A partir de la caída de Tenochtitlán, y por 400 años los Xoloitzcuintles prácticamente desaparecieron subsistiendo algunos ejemplares en la Cuenca del Río Balsas, en Nayarit, Colima, Jalisco, Michoacán, y Guerrero; tiempo después en los años 60´s se inició su rescate aunque con preferencia a los “pelones”.

Posteriormente intelectuales y personajes de México entre ellos Frida Kahlo y Diego Rivera acogieron la protección y gusto de la raza.

Cuidados

Al Xoloitzcuintle debe cuidársele mucho de las altas y bajas temperaturas, hidratarlos, ponerle aceites. Cualquier rozadura o irritación en su piel hay que atenderla, tiene la sensibilidad de la parte interna del brazo humano. No son perros de patio, azotea, ni de circo, deben estar en un ambiente adecuado a ellos.
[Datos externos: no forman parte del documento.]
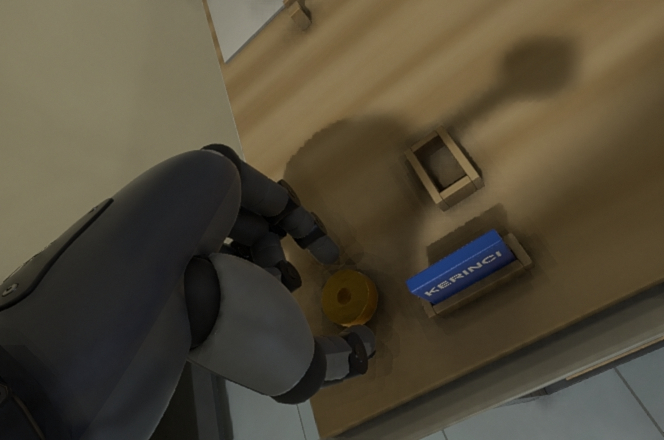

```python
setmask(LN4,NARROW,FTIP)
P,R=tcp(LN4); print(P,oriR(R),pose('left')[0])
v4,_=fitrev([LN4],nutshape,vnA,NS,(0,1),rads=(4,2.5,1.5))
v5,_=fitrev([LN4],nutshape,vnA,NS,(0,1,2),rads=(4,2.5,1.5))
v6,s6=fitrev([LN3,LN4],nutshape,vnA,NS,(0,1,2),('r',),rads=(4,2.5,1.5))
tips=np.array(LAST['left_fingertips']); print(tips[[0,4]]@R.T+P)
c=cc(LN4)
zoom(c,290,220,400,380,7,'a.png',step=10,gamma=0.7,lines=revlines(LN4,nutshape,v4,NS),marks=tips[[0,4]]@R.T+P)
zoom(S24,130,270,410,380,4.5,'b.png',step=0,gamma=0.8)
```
La Casa del Xoloitzcuintle en Veracruz

Tiene como fin promover y defender la dualidad genética del xoloitzcuintle expresan Neil Terry y Rosario Cabrera, una pareja que se ha dedicado por más de 10 años al cuidado de esta raza. Actualmente tienen 7, algunos de ellos rescatados, no los venden, pero si comparten su compañía en una casa museo, en donde también informan de la historia.

La casa se abre al público de jueves a sábado, de 10 am a 4 pm y domingos de 1 pm a 4 pm. Dirección: Callejón Narciso de Mendoza No. 274, entre Campero y Sánchez Tagle, Veracruz, Ver.